Campoamor, y España sufre, los diarios
de guerra de Morla Lynch. Todos ellos constituyen el corpus fundamental de lo
que hemos dado en llamar la tercera España, del que sólo faltaban dos libros,
uno, el ensayo Democracias destronadas,
de don José Castillejo, y otro, este Celia
en la Revolución, de Elena Fortún. Conociendo la tenacidad del editor, no
sería extraño que en breve les hiciera compañía el de Castillejo.
Un cuarto de siglo
hemos tardado en descubrir la tercera España, la demócrata y liberal,
republicana o no, que, como la carta de Poe, teníamos delante sin verla,
víctimas como fuimos del viejo mito de las dos Españas, sostenido
interesadamente por los autoritarios de una y otra parte, los fascistas por un
lado y los comunistas y demás por otro. Sólo hubo algo en lo que esas dos
Españas se pusieron de acuerdo desde el principio: en detestar, calumniar y
perseguir a quien que se negara a pertenecer a cualquiera de las dos.
La característica
común de estos cinco libros es que fueron escritos durante la guerra civil o al
poco de ella. Dos, el de Campoamor y el de Chaves, se publicaron cuando la
guerra no había terminado aún, uno en Francia (en francés) y el otro en Chile,
y se reeditaron en España sesenta años después. Los de Castillejo, Morla y
Fortún habían permanecido inéditos, y se publicaron en España también por las
mismas fechas, es decir, muchos años después de ser escritos.
¿Por qué no se
editaron o reeditaron antes? Porque nadie los echaba de menos.
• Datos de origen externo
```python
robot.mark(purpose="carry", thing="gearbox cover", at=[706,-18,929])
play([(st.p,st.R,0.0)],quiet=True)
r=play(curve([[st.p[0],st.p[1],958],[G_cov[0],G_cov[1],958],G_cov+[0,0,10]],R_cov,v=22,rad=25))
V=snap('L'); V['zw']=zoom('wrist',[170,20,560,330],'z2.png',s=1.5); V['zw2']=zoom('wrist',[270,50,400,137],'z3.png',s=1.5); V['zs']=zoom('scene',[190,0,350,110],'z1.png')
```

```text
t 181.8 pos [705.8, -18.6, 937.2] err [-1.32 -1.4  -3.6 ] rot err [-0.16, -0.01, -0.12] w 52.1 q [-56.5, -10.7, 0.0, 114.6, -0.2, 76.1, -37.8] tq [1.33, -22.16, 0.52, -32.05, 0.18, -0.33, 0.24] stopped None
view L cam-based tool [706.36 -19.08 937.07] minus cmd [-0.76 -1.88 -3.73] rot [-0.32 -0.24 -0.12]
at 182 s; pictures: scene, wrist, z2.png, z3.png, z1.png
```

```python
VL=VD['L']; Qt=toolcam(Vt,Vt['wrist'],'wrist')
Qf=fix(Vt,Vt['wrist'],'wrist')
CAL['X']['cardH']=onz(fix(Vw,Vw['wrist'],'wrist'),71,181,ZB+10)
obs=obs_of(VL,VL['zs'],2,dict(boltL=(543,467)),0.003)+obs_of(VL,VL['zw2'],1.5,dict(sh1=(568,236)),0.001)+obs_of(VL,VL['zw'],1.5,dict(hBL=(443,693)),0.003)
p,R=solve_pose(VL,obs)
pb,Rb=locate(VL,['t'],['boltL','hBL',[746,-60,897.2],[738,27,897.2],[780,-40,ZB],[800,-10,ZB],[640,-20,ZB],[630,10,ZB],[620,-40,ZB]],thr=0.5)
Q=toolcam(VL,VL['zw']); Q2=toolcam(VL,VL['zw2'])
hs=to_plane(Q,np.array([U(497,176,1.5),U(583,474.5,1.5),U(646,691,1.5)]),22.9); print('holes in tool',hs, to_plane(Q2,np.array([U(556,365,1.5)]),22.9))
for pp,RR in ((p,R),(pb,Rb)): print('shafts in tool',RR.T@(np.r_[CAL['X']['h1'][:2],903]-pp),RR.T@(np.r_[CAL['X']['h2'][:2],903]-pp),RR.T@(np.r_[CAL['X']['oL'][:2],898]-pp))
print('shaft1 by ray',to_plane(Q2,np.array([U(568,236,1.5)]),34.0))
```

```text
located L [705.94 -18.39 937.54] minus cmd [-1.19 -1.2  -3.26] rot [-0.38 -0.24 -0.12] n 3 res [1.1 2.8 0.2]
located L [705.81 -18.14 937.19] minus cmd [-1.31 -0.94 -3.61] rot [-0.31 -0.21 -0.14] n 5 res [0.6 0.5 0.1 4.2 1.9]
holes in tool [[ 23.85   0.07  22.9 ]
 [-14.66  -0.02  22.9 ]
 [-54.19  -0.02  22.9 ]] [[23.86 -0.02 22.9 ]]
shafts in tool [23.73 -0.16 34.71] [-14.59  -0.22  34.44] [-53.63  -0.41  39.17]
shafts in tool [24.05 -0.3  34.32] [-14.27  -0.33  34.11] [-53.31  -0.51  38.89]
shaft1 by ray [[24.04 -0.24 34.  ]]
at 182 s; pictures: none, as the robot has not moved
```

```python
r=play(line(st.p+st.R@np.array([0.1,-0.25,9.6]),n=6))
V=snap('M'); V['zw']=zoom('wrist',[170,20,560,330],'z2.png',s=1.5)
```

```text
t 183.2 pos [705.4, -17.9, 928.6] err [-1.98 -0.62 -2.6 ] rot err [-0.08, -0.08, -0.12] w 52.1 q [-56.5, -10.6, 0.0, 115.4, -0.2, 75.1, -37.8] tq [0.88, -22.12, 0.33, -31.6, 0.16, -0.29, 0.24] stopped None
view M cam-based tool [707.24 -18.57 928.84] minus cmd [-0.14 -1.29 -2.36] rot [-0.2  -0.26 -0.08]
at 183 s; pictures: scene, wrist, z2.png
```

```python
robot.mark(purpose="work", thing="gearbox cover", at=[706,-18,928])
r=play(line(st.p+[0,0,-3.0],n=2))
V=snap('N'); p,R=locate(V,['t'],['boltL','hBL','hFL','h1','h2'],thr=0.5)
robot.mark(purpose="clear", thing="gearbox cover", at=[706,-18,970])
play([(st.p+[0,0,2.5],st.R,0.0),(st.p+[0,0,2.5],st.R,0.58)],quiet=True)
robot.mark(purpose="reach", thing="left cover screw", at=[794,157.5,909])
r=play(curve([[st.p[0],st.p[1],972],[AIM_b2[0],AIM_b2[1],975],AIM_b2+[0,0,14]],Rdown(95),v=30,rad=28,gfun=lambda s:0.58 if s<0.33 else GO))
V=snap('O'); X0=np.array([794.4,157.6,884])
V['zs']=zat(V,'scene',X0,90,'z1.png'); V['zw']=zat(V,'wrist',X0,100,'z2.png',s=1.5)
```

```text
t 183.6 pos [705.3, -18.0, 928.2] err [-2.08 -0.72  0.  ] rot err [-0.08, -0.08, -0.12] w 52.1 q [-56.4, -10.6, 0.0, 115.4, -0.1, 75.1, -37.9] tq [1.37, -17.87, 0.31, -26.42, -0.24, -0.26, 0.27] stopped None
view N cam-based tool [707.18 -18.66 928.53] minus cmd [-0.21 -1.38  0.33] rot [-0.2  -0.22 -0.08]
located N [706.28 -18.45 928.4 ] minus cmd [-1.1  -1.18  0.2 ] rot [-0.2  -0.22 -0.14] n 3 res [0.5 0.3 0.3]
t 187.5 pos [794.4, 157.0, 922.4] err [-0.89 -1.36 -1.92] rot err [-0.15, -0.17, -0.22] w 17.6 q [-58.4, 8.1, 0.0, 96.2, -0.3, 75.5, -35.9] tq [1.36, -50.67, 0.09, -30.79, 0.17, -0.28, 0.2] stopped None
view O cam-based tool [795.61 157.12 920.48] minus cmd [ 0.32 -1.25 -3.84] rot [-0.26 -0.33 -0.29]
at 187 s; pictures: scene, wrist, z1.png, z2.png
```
Sólo cuando
algunos empezamos a desconfiar y sospechar del relato de los usufructuarios del
mito, llegamos a esos y otros libros parecidos. Desde entonces todo ha empezado
a ser mirado de otro modo, y las piezas de este penoso puzzle han empezado a
encajar.
El de Chaves, que
llevaba un prólogo memorable al que su autor debe su justa celebridad póstuma,
es un libro de relatos, aunque no sabríamos decir si ha de adscribirse al
género de ficción o al de la crónica, y a la novela de Fortún le sucede lo
mismo que al de Chaves, ya que puede considerarse una crónica autobiográfica.
La novela de Fortún
se publicó en 1987 en Aguilar, la editorial que había editado todas las
entregas de Celia antes y después de
la guerra, y lo que sucedió con ese libro fue misteriosísimo, un caso único.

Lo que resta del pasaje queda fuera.